Key stakeholders, including African governments, local businesses, and international partners, must be fully aligned to ensure that projects are both impactful and sustainable. 

The role of multilateral institutions and Africa’s debt concerns 

One of the main sources of infrastructure financing in Africa is multilateral development banks, such as the African Development Bank (AfDB), which has invested over $50bn in infrastructure projects over the past eight years. One of the most pressing concerns, however, is Africa’s mounting debt crisis. 

The increasing involvement of foreign lenders, particularly China, bears a real risk of exacerbating the continent’s debt burden. Investments must therefore be designed to foster economic growth while ensuring that the debt-to-GDP ratio of African countries remains manageable. 

Competing global incentives and regional coordination 

Competing global incentives, such as the US Inflation Reduction Act, threaten to divert funding away from African infrastructure projects. To address this, Bekele-Thomas advocates for a global solution that ensures equitable investment distribution and improves the global financial framework. Key to this will be the streamlining of project preparation processes, the establishment of uniform funding requirements, and the development of projects that deliver substantial economic, social, and environmental benefits. 

At the regional level, infrastructure investments are typically more effectively implemented at the national level due to local priorities and political dynamics. However, the importance of regional projects, particularly transnational ones, should not be overlooked. These projects, which span multiple countries, are essential for achieving Africa’s broader development goals. 

Coordination challenges and competing national interests often impede the success of regional initiatives, but Bekele-Thomas argues that with stronger alignment and greater co-ownership among African stakeholders and regional bodies, such as the African Union and Regional Economic Communities, transnational projects can achieve lasting impact. 

The African Continental Free Trade Area and transformative infrastructure 

The African Continental Free Trade Area (AfCFTA) presents an opportunity for transformative infrastructure financing. By enhancing regional integration and facilitating the movement of goods, services, and people, infrastructure development plays a central role in the success of AfCFTA. 

According to Bekele-Thomas, the potential benefits of supporting the AfCFTA through infrastructure development are four-fold. First, it could provide significant economic benefits, both for Africa and Europe. 

Second, it has strong support from African governments and citizens, who recognise the need for improved infrastructure to enhance regional integration. Third, the AfCFTA provides important non-economic benefits, including peace and stability. 
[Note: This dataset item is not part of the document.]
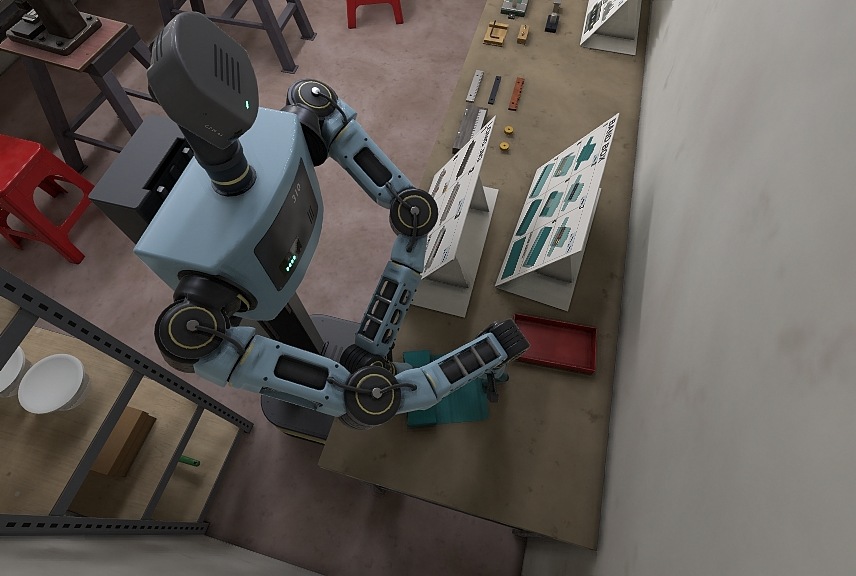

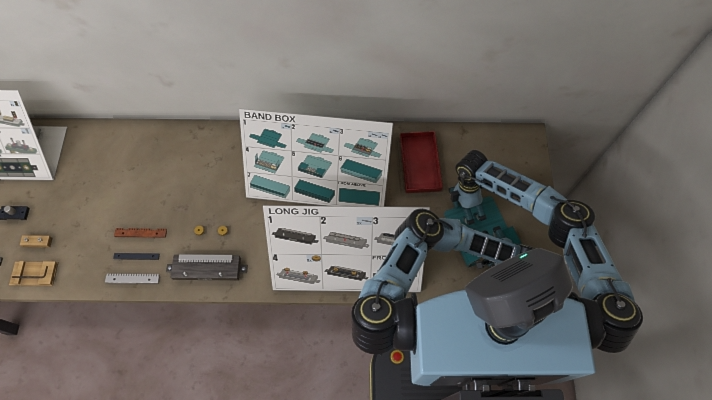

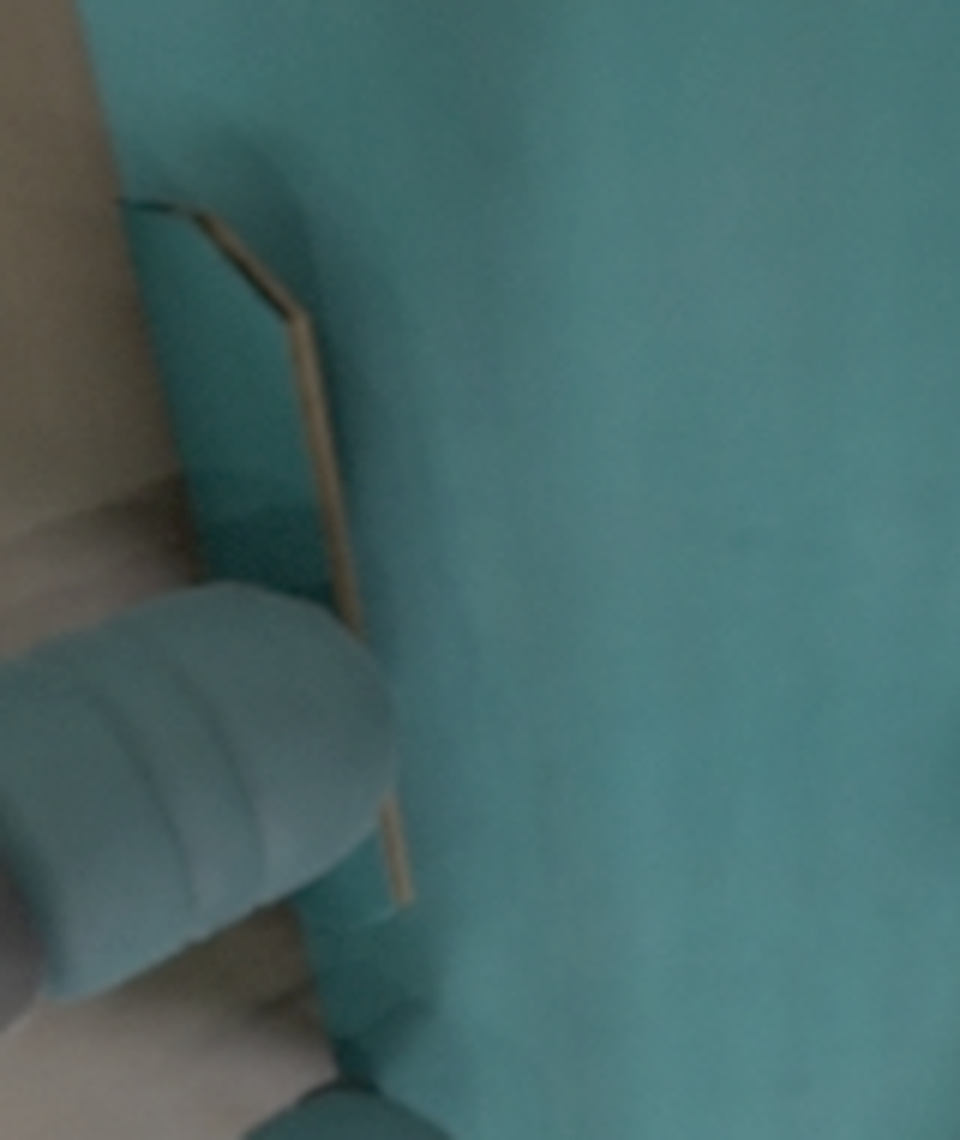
Finally, the European Commission’s expertise in fostering regional economic cooperation makes it an ideal partner for supporting the development of regional infrastructure, creating a mutually beneficial relationship. 

Conclusion 

The infrastructure gap in Africa is substantial, and while progress is being made, significant challenges remain in terms of financing, coordination, and implementation. Bekele-Thomas emphasises that filling the gap requires a multi-faceted approach that includes enhancing domestic resource mobilisation, increasing the efficiency of foreign aid, leveraging private sector funding, and ensuring that projects are aligned with Africa’s long-term development goals.

With strategic partnerships, effective coordination, and a focus on sustainable, impactful projects, Africa can address its infrastructure needs and achieve greater regional integration and economic development. Bekele-Thomas also encourages stakeholders to work together and take action ahead of the upcoming 7th AU-EU Summit to implement report recommendations to make Global Gateway more effective and supportive of Africa’s long term development goals.”